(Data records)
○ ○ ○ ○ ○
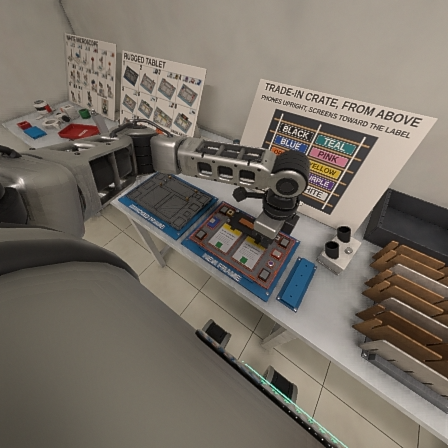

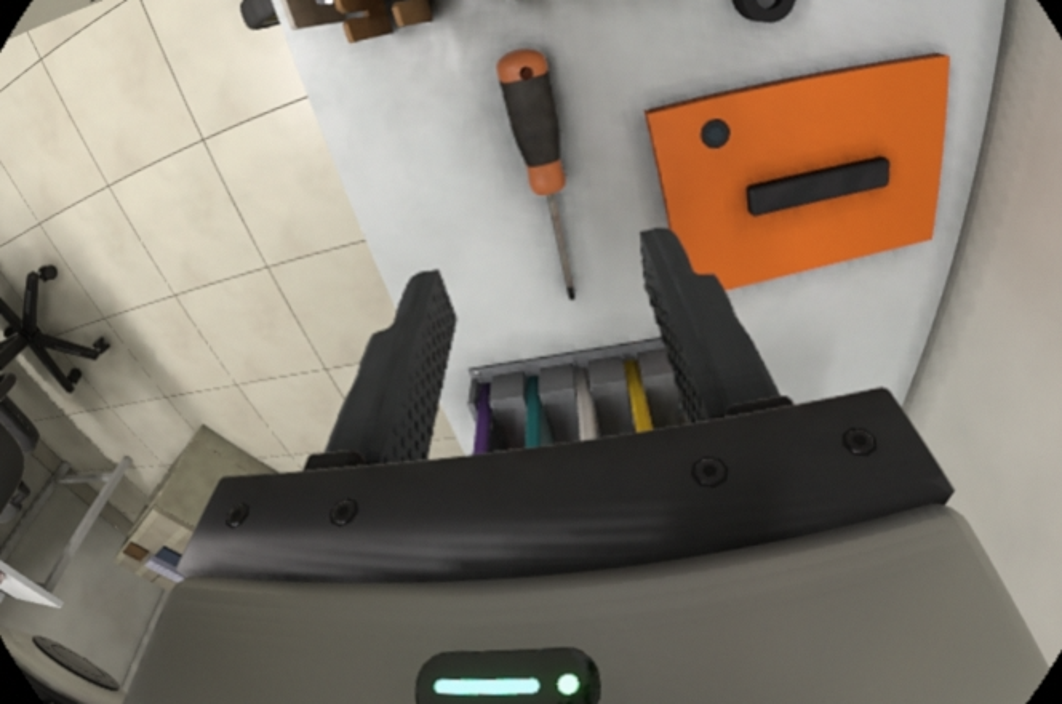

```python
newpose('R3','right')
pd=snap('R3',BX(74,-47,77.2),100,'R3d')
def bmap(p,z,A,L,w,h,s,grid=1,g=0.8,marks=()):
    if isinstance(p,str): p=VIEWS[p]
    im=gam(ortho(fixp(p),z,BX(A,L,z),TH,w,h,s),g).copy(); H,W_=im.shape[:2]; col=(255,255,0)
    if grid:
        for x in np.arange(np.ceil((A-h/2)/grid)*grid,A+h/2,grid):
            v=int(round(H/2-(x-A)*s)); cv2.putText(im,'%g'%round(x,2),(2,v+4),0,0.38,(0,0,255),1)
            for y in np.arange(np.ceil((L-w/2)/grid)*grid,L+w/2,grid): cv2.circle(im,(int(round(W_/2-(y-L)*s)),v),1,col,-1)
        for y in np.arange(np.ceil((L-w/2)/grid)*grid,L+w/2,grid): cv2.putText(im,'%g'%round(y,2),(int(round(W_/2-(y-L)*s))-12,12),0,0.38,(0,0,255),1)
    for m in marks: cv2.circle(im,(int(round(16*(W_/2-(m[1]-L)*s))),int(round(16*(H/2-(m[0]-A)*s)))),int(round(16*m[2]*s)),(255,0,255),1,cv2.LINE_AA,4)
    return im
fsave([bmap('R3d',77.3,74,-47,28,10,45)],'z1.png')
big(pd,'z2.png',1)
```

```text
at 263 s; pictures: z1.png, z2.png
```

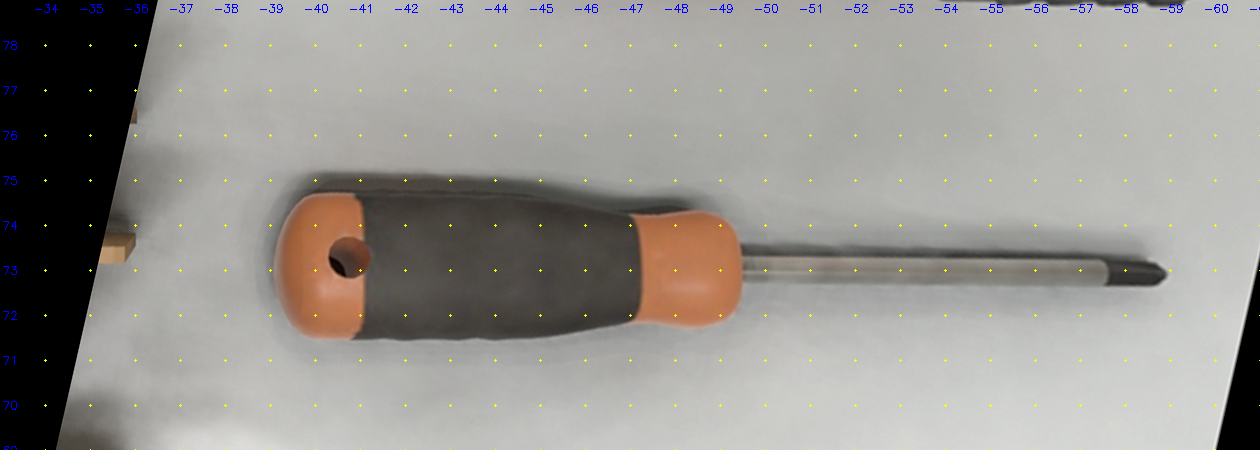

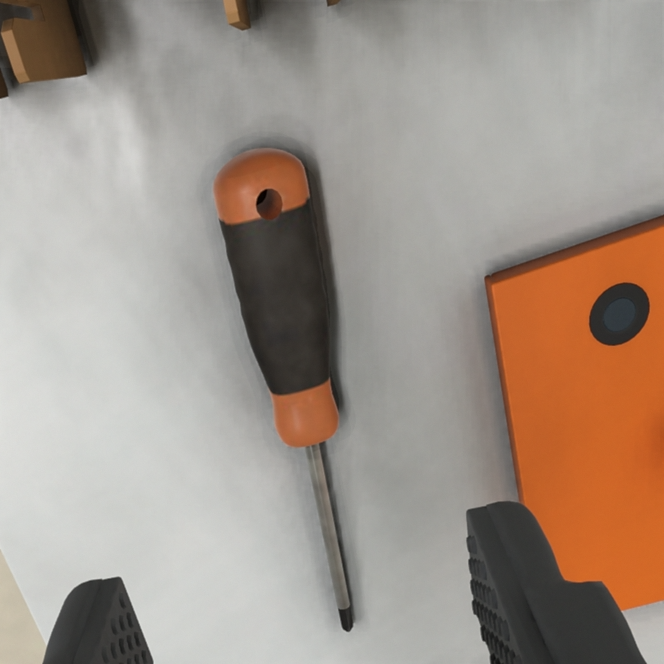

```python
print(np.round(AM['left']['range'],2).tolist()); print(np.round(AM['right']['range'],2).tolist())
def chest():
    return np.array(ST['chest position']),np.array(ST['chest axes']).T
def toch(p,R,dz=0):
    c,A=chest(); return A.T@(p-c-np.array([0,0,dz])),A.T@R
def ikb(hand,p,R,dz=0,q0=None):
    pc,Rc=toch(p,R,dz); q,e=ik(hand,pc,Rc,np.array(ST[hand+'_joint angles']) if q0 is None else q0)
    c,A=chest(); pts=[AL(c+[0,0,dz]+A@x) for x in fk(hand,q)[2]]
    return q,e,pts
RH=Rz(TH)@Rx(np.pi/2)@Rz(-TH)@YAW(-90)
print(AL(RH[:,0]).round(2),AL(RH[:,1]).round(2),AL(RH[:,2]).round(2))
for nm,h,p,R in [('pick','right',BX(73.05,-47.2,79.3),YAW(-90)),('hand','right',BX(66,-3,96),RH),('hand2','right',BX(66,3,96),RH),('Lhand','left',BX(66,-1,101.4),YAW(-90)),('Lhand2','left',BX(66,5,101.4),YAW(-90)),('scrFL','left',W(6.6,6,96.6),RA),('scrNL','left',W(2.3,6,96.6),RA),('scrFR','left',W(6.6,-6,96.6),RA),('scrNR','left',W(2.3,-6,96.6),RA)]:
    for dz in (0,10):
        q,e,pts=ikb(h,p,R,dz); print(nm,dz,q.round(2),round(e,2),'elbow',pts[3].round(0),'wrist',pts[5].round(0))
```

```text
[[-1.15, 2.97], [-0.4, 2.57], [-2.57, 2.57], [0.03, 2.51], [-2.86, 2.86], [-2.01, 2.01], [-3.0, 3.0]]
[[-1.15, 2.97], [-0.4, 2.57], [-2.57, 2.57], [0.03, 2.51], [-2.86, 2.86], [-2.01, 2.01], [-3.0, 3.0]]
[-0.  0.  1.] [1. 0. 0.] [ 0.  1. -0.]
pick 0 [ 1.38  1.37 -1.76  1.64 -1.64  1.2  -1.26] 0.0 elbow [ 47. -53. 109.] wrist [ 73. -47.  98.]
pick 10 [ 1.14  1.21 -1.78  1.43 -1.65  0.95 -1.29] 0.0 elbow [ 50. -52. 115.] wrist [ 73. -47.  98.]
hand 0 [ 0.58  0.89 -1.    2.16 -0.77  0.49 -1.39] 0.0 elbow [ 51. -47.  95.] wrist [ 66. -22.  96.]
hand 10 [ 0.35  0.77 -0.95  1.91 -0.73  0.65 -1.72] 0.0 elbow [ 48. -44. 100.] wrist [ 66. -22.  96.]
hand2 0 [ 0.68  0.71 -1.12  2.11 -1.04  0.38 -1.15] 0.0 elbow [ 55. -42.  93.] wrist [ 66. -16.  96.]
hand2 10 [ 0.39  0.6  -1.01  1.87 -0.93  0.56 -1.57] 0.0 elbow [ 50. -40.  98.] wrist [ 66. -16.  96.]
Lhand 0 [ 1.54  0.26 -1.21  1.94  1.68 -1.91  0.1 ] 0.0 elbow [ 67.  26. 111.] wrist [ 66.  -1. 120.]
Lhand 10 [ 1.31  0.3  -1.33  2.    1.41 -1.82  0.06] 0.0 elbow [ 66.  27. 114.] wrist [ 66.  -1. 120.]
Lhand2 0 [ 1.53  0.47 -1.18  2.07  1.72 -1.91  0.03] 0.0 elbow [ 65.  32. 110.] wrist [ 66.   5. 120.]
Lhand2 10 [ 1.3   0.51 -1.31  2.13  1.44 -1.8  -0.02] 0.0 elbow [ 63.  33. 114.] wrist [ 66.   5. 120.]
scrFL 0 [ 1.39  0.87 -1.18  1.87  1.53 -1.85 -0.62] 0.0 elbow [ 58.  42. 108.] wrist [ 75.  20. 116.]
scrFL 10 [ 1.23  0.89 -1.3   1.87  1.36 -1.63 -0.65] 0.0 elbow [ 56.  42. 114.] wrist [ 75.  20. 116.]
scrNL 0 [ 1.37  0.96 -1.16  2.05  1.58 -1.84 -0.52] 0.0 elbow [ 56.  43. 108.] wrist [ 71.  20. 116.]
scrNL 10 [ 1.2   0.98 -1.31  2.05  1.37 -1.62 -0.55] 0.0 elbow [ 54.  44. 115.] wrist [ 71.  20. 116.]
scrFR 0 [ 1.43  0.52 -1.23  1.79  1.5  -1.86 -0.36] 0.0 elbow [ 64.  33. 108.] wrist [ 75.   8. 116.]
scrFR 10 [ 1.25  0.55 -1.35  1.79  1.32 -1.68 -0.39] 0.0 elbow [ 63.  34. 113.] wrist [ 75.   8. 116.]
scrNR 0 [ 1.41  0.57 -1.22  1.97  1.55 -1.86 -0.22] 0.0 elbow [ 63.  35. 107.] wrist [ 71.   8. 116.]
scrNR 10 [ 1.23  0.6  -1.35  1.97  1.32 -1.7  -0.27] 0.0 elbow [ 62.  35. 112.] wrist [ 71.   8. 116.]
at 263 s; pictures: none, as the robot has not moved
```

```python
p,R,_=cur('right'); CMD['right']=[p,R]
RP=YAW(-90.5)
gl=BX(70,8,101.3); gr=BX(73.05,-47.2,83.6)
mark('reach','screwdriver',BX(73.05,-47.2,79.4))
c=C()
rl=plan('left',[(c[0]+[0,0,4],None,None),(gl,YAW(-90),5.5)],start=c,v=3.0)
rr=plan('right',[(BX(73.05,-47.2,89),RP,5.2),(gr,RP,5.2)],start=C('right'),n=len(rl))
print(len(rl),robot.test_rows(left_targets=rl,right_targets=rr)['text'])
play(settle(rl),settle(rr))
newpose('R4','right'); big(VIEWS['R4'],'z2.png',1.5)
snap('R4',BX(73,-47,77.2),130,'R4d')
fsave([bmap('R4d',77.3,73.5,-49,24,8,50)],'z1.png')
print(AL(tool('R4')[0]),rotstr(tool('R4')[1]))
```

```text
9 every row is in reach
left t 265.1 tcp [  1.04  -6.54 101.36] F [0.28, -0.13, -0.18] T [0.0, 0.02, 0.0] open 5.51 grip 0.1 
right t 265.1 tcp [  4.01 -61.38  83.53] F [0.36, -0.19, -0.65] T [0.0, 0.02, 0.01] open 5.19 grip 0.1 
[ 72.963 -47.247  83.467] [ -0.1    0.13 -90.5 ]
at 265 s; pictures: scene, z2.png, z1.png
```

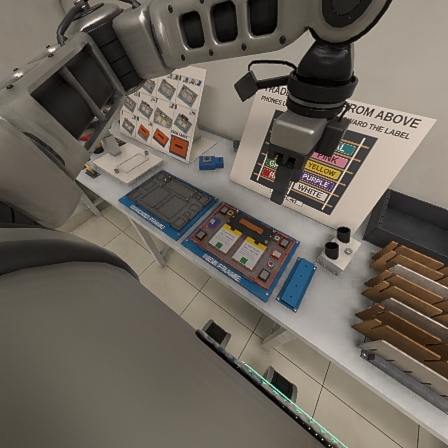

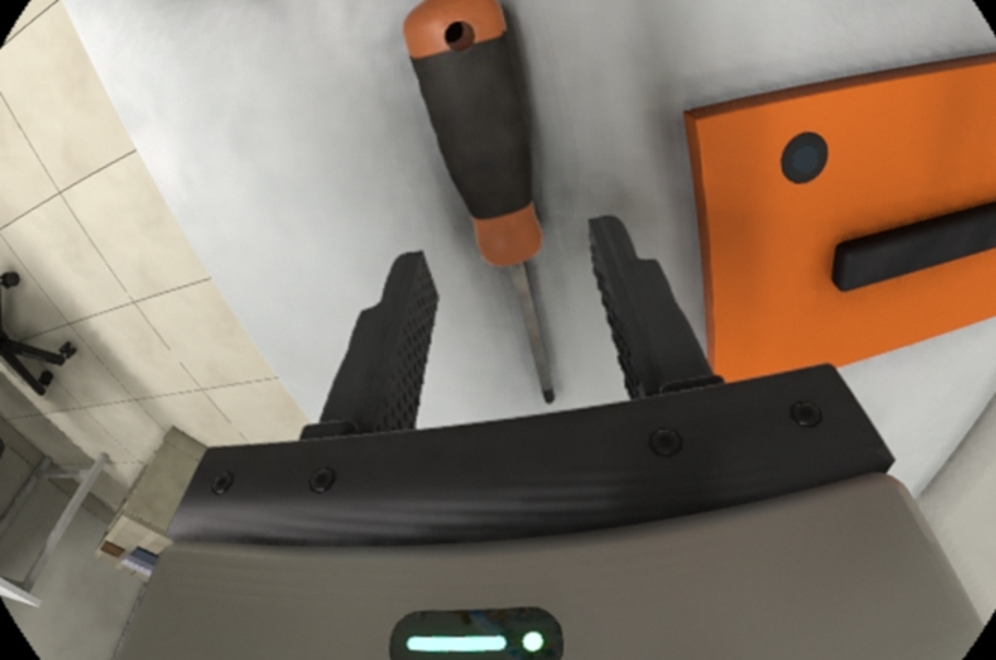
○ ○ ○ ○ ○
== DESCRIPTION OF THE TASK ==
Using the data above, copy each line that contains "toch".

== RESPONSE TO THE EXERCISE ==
def toch(p,R,dz=0):
    pc,Rc=toch(p,R,dz); q,e=ik(hand,pc,Rc,np.array(ST[hand+'_joint angles']) if q0 is None else q0)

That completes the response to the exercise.